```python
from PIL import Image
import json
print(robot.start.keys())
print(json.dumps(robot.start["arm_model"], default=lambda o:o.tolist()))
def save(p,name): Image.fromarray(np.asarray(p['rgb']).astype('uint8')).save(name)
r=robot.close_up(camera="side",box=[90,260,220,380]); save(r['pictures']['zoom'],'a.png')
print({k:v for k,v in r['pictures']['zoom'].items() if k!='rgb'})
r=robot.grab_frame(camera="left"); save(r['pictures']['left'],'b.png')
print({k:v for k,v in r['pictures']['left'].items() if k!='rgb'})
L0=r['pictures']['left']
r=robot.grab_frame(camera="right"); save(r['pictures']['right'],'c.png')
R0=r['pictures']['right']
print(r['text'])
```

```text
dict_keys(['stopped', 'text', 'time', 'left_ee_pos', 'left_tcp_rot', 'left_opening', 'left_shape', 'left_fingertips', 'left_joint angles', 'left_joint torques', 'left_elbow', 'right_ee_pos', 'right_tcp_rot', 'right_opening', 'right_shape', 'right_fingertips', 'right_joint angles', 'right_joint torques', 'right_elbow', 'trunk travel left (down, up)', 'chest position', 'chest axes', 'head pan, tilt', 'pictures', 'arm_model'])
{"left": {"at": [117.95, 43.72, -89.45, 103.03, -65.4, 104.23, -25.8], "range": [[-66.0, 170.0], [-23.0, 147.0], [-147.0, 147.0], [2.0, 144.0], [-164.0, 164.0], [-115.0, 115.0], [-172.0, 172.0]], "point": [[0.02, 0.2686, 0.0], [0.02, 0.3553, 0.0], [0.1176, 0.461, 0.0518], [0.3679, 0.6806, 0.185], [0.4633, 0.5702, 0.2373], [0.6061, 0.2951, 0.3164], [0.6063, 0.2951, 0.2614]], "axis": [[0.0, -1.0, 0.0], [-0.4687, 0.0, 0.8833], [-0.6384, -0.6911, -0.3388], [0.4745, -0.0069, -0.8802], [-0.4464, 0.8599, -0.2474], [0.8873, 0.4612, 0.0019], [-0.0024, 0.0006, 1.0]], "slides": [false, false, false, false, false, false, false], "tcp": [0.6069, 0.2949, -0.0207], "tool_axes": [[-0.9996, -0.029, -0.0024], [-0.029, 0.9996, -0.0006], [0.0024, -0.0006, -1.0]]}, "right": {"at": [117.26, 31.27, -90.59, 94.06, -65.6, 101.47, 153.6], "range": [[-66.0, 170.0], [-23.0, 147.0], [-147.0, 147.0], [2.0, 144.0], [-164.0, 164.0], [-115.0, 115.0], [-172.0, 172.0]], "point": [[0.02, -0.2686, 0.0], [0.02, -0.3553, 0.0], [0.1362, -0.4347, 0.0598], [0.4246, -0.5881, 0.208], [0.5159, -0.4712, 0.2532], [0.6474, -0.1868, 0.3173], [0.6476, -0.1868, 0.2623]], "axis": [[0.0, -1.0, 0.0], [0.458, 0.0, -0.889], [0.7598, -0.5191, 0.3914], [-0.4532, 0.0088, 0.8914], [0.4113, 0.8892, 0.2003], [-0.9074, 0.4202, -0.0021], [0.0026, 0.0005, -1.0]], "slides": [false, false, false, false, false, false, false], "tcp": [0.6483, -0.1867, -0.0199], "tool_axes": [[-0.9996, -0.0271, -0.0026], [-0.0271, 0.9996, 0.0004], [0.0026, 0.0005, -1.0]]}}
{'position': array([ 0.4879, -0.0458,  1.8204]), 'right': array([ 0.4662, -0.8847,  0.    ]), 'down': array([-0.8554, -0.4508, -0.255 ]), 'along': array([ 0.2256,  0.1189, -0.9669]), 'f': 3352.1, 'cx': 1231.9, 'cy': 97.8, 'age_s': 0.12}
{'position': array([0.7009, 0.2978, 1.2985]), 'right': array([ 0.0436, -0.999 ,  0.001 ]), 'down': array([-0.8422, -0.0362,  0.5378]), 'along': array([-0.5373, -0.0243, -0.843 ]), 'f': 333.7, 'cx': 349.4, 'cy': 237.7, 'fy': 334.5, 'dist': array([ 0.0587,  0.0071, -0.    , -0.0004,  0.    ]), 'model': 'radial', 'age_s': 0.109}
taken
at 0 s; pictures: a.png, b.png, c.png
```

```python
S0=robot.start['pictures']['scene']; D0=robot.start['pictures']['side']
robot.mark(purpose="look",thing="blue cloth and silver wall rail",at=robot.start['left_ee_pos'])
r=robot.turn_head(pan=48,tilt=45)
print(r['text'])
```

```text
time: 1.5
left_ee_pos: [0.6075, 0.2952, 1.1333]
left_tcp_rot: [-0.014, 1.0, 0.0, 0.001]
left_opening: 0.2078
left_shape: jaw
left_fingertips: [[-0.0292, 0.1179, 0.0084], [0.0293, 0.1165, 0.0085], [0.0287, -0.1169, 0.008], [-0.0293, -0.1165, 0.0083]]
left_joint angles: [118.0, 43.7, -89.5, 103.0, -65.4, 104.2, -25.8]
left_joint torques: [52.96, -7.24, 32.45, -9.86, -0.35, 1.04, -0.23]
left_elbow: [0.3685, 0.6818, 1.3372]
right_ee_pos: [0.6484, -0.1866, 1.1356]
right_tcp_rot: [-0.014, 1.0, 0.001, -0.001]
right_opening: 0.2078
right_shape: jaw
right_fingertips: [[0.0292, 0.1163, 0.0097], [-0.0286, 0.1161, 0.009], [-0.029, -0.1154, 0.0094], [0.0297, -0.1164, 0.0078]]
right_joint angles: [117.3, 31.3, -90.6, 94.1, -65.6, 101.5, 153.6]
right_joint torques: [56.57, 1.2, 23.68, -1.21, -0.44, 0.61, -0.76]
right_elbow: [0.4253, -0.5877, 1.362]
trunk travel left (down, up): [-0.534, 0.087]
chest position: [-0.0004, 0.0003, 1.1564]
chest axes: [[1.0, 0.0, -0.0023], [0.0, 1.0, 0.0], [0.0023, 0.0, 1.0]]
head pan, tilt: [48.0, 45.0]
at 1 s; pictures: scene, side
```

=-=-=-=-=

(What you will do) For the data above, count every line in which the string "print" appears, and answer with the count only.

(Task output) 6